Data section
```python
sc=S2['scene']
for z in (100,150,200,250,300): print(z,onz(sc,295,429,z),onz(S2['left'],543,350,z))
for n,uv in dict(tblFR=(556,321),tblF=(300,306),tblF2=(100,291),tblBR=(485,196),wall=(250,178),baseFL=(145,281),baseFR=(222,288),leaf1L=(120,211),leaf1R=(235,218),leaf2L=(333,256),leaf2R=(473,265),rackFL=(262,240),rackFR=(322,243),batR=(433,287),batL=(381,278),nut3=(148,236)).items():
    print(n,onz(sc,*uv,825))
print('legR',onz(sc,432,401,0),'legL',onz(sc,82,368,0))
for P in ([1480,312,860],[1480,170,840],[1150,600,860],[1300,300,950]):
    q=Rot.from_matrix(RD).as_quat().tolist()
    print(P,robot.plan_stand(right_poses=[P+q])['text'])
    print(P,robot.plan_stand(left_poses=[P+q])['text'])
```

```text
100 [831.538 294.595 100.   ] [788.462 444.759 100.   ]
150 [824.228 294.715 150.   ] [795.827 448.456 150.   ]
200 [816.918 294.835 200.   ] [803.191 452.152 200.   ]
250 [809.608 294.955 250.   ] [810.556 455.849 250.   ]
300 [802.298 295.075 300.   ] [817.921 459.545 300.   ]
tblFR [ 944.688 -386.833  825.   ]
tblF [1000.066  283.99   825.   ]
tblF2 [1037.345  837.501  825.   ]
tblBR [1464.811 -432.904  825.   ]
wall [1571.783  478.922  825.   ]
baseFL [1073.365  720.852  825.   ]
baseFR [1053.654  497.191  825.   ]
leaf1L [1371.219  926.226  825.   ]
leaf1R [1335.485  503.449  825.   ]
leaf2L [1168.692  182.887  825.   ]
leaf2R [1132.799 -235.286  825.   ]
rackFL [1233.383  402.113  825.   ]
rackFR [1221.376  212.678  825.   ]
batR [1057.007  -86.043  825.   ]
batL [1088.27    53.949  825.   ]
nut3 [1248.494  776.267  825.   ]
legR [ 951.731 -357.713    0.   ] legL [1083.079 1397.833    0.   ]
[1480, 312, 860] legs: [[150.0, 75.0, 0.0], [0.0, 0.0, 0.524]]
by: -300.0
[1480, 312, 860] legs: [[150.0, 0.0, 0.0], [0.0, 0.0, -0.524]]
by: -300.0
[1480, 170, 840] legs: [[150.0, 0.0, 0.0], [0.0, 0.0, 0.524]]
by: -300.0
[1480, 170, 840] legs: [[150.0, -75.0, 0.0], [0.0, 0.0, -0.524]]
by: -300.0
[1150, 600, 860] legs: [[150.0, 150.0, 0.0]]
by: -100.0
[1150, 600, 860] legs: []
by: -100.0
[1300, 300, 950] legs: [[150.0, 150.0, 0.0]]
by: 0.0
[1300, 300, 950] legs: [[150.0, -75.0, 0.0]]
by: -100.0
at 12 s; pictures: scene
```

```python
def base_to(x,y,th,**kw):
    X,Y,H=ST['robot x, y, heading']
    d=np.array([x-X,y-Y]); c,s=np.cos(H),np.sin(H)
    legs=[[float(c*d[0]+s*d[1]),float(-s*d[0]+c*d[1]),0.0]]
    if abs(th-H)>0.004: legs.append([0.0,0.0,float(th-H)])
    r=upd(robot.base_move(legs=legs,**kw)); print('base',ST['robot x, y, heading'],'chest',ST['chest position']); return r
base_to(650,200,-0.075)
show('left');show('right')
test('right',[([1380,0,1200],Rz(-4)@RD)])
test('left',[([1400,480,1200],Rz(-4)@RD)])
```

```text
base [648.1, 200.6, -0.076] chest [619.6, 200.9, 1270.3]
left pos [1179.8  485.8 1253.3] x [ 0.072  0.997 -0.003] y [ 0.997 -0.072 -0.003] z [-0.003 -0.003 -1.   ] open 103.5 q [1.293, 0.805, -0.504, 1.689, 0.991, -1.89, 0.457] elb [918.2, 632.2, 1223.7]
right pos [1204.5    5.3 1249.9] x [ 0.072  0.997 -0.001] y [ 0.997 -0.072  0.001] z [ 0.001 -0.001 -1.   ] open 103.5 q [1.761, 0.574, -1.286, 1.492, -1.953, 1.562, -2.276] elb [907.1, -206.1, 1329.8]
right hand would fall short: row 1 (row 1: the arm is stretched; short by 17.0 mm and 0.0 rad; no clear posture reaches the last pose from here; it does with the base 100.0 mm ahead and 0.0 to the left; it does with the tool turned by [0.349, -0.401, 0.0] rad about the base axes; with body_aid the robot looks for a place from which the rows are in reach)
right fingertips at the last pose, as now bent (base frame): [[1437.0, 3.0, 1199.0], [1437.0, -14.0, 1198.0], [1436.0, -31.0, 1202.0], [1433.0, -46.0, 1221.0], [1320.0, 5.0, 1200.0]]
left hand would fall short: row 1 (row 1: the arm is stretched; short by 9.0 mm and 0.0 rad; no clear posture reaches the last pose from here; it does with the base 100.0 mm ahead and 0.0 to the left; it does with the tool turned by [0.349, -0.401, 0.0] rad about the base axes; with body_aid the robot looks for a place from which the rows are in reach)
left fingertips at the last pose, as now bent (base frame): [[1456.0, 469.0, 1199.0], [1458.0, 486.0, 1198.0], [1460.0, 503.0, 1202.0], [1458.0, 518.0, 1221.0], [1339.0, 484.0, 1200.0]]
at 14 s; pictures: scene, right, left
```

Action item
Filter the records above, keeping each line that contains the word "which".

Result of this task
right hand would fall short: row 1 (row 1: the arm is stretched; short by 17.0 mm and 0.0 rad; no clear posture reaches the last pose from here; it does with the base 100.0 mm ahead and 0.0 to the left; it does with the tool turned by [0.349, -0.401, 0.0] rad about the base axes; with body_aid the robot looks for a place from which the rows are in reach)
left hand would fall short: row 1 (row 1: the arm is stretched; short by 9.0 mm and 0.0 rad; no clear posture reaches the last pose from here; it does with the base 100.0 mm ahead and 0.0 to the left; it does with the tool turned by [0.349, -0.401, 0.0] rad about the base axes; with body_aid the robot looks for a place from which the rows are in reach)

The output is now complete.